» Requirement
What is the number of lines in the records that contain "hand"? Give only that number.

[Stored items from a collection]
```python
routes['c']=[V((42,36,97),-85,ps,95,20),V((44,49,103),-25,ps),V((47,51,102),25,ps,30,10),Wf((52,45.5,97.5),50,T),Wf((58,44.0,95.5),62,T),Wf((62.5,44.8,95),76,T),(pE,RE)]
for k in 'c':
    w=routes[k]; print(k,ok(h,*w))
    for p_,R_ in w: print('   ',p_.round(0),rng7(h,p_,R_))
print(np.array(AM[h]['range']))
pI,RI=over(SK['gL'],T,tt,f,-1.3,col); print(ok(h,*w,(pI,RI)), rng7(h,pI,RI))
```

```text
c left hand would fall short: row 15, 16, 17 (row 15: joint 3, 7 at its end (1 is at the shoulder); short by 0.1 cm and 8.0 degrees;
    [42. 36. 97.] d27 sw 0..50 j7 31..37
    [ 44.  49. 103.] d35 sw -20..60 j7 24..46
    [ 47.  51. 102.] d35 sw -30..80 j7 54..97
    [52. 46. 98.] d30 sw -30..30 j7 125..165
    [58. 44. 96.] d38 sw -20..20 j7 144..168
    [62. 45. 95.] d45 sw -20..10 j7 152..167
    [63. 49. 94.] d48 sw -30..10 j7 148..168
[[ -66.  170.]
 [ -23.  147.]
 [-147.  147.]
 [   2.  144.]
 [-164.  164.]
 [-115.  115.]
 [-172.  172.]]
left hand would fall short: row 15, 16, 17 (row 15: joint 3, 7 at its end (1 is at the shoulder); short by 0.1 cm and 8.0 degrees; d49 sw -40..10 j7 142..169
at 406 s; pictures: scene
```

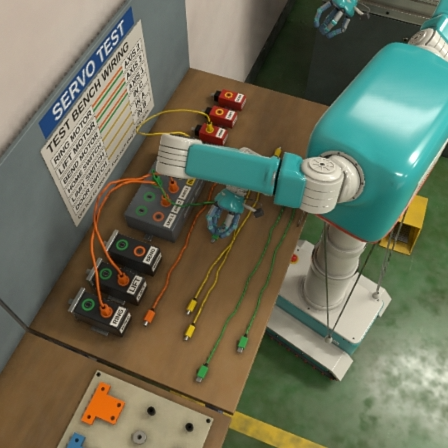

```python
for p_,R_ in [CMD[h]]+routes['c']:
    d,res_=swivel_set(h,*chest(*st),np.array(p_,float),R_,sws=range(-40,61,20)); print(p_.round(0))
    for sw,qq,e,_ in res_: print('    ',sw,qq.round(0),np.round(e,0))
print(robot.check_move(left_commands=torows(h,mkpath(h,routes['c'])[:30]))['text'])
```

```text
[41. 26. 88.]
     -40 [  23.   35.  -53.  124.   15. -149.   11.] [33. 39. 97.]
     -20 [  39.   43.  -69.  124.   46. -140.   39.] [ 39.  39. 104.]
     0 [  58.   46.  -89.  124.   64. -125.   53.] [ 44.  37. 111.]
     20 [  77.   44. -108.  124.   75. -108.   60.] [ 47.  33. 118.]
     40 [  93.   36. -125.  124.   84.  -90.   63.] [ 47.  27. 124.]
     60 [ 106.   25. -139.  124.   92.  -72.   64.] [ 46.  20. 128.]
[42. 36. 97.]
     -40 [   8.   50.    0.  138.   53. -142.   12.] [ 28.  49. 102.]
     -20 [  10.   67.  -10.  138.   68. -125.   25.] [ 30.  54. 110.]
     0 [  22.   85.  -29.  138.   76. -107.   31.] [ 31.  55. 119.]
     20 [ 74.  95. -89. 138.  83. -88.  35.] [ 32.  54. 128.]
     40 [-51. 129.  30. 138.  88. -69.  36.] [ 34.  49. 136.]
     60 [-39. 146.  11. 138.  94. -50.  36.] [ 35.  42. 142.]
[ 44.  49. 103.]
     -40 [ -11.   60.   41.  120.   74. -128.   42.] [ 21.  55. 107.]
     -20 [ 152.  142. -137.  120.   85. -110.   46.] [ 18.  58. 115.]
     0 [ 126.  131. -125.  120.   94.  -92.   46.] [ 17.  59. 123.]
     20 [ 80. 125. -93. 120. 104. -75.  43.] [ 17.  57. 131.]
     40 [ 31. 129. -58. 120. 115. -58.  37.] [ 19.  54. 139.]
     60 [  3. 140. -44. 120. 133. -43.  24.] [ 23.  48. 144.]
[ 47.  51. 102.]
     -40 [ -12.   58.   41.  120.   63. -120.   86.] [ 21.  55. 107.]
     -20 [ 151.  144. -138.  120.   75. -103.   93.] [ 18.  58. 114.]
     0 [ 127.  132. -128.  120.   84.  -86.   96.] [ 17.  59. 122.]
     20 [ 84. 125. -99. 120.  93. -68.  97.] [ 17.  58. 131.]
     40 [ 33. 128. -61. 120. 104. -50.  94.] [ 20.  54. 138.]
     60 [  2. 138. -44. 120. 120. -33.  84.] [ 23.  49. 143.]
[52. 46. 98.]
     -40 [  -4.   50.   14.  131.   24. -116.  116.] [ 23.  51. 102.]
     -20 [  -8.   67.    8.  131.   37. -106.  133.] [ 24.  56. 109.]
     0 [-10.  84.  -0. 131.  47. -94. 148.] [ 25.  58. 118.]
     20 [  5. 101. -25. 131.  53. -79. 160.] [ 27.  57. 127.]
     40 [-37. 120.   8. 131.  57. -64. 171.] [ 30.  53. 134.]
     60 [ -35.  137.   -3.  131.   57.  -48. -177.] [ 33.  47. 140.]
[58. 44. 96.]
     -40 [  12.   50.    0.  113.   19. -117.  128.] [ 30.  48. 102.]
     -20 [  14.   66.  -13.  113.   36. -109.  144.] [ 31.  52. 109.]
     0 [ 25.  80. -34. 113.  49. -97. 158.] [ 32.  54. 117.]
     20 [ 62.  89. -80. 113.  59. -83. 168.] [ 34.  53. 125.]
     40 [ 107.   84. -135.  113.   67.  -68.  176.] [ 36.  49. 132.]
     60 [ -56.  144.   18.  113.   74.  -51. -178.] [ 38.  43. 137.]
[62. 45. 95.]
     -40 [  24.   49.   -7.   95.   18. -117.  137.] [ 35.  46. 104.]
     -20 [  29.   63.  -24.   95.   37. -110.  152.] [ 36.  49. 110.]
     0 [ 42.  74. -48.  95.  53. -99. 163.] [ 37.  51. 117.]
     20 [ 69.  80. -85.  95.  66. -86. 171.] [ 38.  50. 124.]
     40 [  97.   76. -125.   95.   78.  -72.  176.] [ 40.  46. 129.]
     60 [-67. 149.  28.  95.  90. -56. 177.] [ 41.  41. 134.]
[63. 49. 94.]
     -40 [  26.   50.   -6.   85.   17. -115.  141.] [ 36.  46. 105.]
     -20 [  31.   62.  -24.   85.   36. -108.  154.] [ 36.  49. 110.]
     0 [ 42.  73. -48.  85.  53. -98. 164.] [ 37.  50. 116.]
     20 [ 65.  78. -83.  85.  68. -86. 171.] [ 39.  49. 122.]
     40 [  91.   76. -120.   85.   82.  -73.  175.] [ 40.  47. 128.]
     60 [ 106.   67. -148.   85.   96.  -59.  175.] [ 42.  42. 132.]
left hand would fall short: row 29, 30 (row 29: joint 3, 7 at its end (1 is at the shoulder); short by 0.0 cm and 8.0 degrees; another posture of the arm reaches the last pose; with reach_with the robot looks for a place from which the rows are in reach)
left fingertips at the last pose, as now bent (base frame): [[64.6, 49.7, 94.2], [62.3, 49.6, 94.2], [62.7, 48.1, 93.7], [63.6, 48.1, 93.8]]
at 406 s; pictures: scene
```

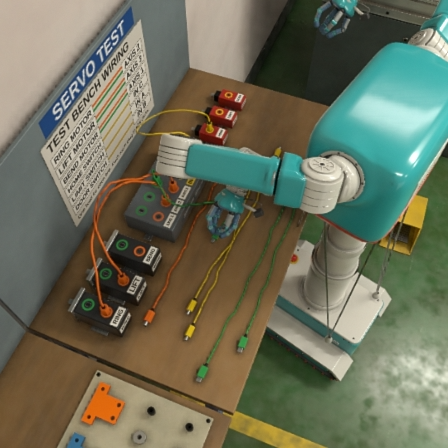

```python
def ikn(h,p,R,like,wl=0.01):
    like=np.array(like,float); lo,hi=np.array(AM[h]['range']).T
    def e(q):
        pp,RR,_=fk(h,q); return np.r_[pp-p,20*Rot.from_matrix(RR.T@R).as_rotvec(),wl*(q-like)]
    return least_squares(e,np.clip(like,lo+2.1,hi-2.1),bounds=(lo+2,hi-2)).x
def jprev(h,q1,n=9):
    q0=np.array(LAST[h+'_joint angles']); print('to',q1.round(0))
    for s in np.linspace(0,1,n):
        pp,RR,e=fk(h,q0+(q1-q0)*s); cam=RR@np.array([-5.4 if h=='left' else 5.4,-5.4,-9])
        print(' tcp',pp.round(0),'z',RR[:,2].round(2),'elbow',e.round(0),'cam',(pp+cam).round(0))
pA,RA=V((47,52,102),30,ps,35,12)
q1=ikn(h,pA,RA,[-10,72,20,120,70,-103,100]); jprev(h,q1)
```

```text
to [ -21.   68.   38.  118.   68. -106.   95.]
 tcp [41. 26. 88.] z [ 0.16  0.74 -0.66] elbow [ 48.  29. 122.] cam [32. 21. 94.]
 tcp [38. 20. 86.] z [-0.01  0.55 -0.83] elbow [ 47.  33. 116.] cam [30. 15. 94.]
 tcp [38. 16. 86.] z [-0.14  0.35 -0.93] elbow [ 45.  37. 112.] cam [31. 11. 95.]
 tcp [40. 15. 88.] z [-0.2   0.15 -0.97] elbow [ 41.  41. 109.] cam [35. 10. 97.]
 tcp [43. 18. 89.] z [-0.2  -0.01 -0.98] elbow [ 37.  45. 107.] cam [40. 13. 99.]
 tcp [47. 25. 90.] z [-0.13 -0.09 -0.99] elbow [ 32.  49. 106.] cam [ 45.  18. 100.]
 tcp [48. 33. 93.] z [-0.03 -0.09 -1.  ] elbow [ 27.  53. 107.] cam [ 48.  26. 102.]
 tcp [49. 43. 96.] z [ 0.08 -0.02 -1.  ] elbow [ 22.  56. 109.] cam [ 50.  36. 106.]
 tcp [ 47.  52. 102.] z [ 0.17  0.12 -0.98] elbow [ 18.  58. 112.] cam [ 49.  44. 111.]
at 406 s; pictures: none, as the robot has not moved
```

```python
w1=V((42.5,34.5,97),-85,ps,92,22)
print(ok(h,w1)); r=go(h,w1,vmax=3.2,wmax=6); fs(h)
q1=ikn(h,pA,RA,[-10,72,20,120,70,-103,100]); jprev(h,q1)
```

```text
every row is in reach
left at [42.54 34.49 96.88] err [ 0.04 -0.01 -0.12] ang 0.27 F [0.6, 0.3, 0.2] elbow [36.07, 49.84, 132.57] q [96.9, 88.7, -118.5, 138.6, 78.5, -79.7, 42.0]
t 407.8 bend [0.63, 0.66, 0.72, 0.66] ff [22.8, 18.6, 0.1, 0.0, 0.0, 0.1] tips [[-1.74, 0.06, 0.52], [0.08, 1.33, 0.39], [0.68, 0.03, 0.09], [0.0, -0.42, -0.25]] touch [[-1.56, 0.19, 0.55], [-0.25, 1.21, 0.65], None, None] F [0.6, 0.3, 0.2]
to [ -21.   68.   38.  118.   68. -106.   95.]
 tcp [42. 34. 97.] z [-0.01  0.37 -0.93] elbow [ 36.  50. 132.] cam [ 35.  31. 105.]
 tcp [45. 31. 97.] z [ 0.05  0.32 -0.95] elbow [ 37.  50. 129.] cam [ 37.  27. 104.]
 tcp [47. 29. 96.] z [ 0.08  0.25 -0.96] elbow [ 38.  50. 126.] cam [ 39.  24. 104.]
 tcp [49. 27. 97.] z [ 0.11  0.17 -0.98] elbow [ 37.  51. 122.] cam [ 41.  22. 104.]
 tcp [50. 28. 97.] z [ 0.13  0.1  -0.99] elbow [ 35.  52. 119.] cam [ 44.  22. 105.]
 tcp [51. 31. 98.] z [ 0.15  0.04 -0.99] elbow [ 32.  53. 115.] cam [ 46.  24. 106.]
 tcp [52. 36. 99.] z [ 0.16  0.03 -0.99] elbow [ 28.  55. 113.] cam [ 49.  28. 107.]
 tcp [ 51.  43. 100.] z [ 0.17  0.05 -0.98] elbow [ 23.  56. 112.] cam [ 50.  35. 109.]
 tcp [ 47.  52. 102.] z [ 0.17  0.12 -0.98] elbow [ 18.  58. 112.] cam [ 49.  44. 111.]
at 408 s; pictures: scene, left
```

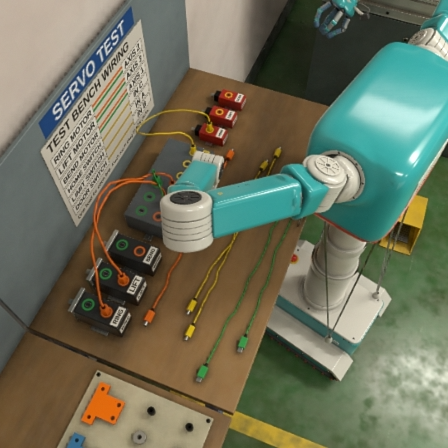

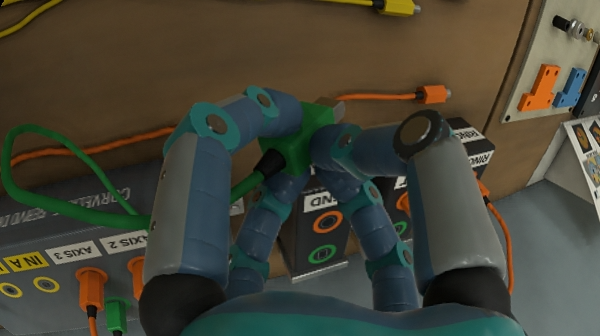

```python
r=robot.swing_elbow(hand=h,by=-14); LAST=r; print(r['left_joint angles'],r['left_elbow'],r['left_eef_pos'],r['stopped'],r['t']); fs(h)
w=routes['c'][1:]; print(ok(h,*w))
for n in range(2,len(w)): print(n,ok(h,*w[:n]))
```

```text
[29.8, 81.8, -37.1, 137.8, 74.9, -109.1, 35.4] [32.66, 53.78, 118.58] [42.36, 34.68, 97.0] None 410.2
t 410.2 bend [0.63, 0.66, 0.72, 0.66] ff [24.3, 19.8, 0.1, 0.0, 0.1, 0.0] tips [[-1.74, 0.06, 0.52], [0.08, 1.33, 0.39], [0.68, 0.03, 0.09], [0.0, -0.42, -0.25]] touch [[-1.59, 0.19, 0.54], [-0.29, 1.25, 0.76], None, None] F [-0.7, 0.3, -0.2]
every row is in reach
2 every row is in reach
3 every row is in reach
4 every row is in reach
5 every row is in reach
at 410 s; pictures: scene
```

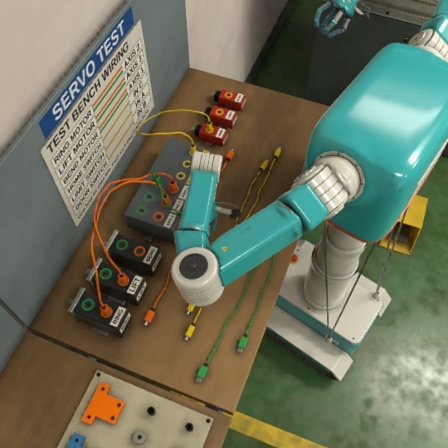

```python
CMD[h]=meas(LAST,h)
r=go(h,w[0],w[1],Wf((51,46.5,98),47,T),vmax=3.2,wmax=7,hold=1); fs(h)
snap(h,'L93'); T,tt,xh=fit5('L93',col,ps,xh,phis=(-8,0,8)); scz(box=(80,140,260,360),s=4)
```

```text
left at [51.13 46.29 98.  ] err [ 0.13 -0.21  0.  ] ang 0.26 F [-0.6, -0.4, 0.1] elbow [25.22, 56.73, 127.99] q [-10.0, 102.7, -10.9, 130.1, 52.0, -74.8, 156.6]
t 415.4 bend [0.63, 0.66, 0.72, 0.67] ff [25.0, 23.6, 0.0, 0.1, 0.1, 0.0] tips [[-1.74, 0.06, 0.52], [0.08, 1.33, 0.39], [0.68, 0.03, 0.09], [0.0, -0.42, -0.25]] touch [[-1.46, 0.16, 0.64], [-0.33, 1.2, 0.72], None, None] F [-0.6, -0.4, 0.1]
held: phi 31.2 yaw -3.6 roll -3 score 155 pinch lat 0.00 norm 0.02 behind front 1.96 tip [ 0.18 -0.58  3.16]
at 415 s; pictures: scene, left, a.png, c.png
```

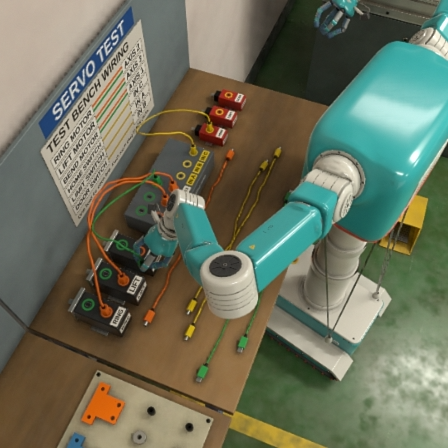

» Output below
4